Ironically, Isakov and Vasylenko, who were appointed to Zelensky’s commission on legal reform, were fired by Zelensky himself from the High Council of Justice in June. He argued that their appointment by Poroshenko in violation of competition procedures had been unlawful.
Meanwhile, Shelest, another member of the judicial reform commission, does not meet integrity standards, according to anti-corruption activists.
Kateryna Butko, an activist at the AutoMaidan anti-corruption watchdog, leaked her name before her appointment in December, saying she was being pushed by the authorities in violation of competition procedures. Shelest has received a $1 million apartment as a “gift,” according to the property register.
She did not respond to a request for comment.
Other tainted members
New commission member Oleksandr Paseniuk headed the High Administrative Court in 2004 to 2011 and was a Constitutional Court judge under Yanukovych. According to the alleged black ledger of Yanukovych’s Party of Regions partially published in 2016, the party gave bribes worth $15 million to judges of the High Administrative Court.
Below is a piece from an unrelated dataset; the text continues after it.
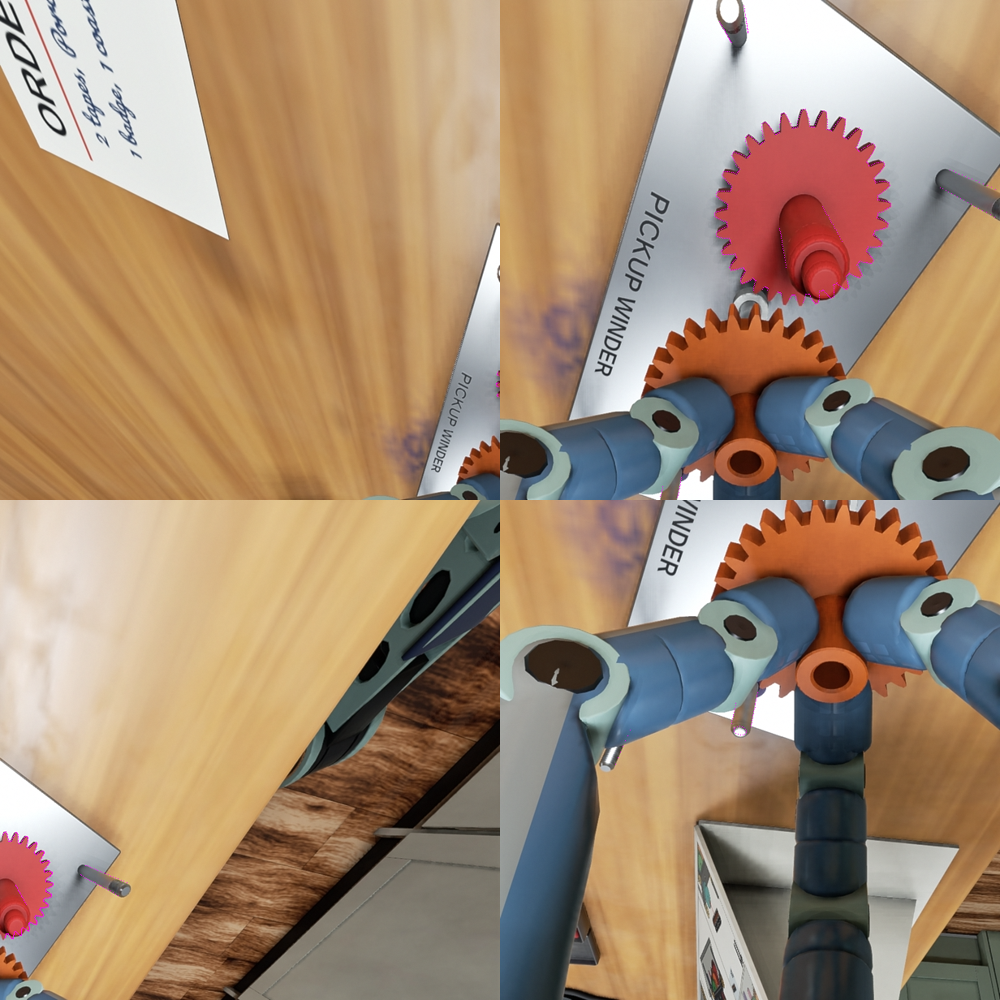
One of the entries says “Paseniuk, security” — $55,000.”
In 2014 the Verkhovna Rada fired Paseniuk from the Constitutional Court for violating his oath as a judge.
Paseniuk is the uncle of Makar Paseniuk, Poroshenko’s personal banker and head of investment bank ICU. Oleksandr Paseniuk did not respond to a request for comment.
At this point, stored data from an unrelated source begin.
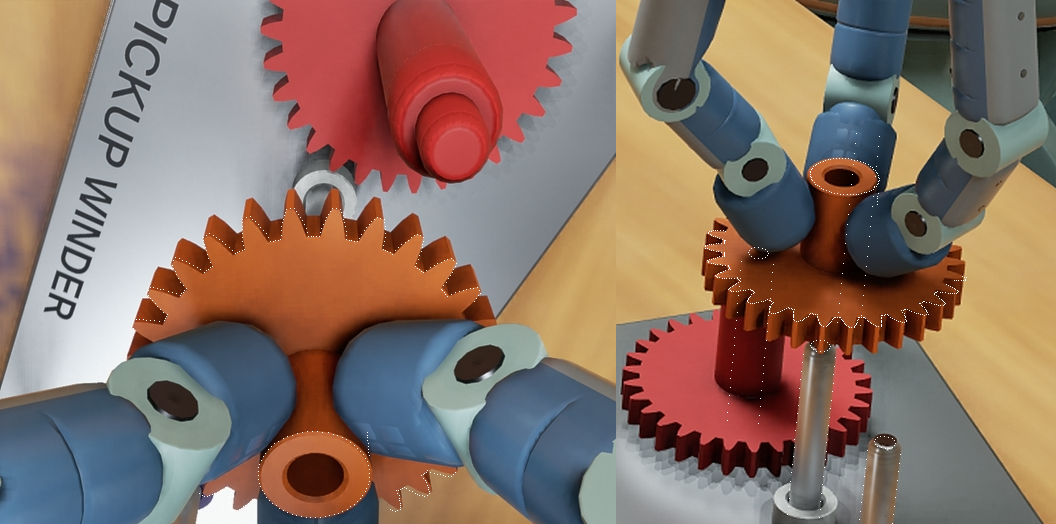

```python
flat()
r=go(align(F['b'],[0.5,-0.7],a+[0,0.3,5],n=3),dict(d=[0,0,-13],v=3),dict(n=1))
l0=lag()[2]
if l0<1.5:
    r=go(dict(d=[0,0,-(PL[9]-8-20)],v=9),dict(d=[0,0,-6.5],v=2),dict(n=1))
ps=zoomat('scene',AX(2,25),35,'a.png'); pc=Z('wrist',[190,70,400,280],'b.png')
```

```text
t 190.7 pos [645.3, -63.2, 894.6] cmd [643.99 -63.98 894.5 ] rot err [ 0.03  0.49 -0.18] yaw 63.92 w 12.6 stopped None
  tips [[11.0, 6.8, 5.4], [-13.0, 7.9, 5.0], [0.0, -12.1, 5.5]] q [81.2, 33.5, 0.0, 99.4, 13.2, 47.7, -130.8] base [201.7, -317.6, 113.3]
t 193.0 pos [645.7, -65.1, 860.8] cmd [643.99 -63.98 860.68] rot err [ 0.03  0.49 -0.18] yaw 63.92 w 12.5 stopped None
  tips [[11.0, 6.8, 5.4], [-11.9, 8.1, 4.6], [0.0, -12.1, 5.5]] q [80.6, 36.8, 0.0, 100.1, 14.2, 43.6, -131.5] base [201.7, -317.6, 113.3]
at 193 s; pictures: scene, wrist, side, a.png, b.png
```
Anatoly Martsynkevych, who also joined the commission, was a member of the High Qualification Commission under Yanukovych and is banned from state jobs under the 2014 lustration law on the firing of Yanukovych-era officials. His son Vitaly Martsynkevych has been fired for allegedly unlawful rulings against EuroMaidan protesters.
Mykhailo Buromensky, who also became a member of the commission, was appointed as an auditor of the National Anti-Corruption Bureau of Ukraine by the Cabinet in 2017 as part of what his critics believed to be an effort by Poroshenko to control the bureau or decrease its independence.
Reformist members
Meanwhile, the reform-minded experts on the legal reform commission include Ruslan Riaboshapka, a former top official of the National Agency for Preventing Corruption; Anastasia Krasnosilska, a former expert at the Anti-Corruption Action Center, Roman Kuybida, a member of the Public Integrity Council, and ex-Deputy Prosecutor General Vitaly Kasko.
“There will be no point (in joining the commission) if I will be the voice of one crying in the wilderness like in (Poroshenko’s Deputy Chief of Staff Oleksiy Filatov’s judicial reform) commission,” Kuybida told the Kyiv Post. “However, if there are enough decent people, I’ll try to work there.”